Sunday, May 24, 2009

Nature's Story

To the left is my beautifully wild and spirited cat, Beethoven. Her name is all the explanation she needs :)
Somehow this piece was saved from the loss of my laptop. I emailed myself a lot of my work and saved some writings on my parents computer. I wrote this extremely unfinished short piece in August of 2007. It's one of those pieces where I am not sure where it's going, but I know and remember what I was feeling and I tried to best illustrate that through writing. It's not very mature, or polished because this is the first time I am seeing it since I wrote. Perhaps some day I will go back and re-exam but I like keeping them the way they are. It shows more of the character that was me when I wrote it, and that's why it's special to me. Whether is actually good or not, it has some personality.

I hope you enjoy:

She slid her hands ever so gently across the white crimson petals so as to not break the fragile beauties.
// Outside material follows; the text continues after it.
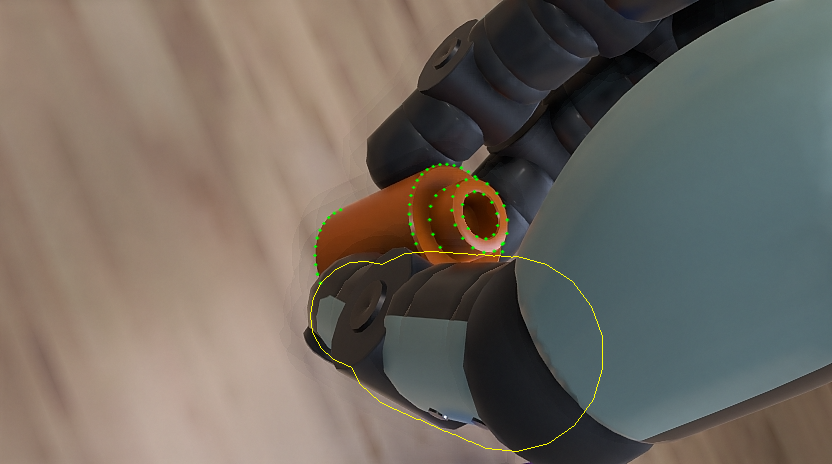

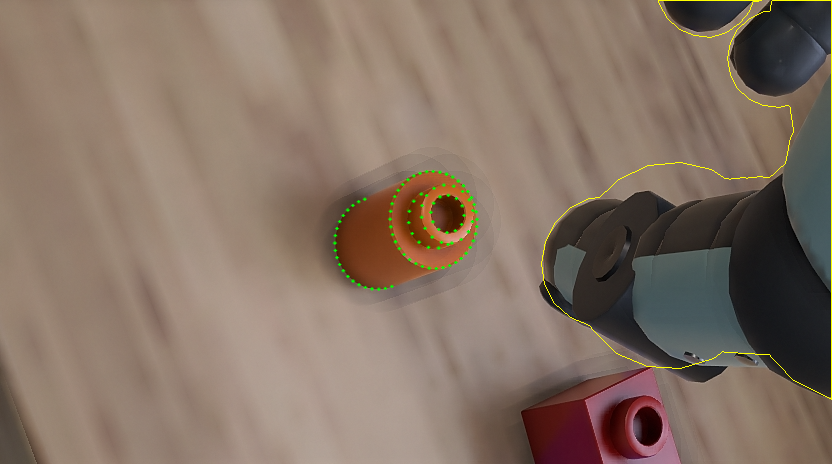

The bees floated along the honeysuckles like clouds float in the skies, except there intentions are greedy, not as clouds are, which are to provide imaginative creatures, shapes and sometimes protection from the sun, she thought. She watched the wind create ripples in the grass, moving as such do waves. The grass was long and hair-like, except pointing in the opposite direction. She often thought about standing on her head, if she could, so that the grass was right side up-but the effort was too grave. She also thought about braiding a few strands of the grass but voted against it-she didn’t like disturbing the winds mean for play.
The trees stood tall and mighty like giants with kind faces. Most of the trees had long string-like branches with small leaves falling softly above her head, she liked to think of it as the trees way of saying hello. These trees provided shade and sometimes donated there long string-like branches with leaves attached for her to play with. She liked to pretend she was a warrior, hunting through the wilderness or she would use the branches for jewelry to keep the tree, her protector, with her always. In the end, she always gave it back, the branch, she didn’t like to keep. After all, the branches weren’t hers to begin with, the tree was merely sharing.
Under the tree she would stare aimlessly at the ants. They marched one by one, one after the other all over the roots of the trees, one tree in particular actually. She always wondered why. Just like she always wondered why no one else came to this spot. She was particularly glad of it, but was a bit saddened that it was neglected from time to time when she could not make her regular visit. Reality summoned her often and seemed very demanding of her.
The ants followed each other robotically, as if some being controlled their every move. When one ant distorted the line, the others would attack it, punishing it and ultimately killing it. She didn’t like watching this part, though she couldn’t help but watch the murderous act. She felt obligated to feel pity for the ants whom died in vain.
Most times she felt robotic, which was exactly why she came to this spot so often: to dream, to wonder, to explore.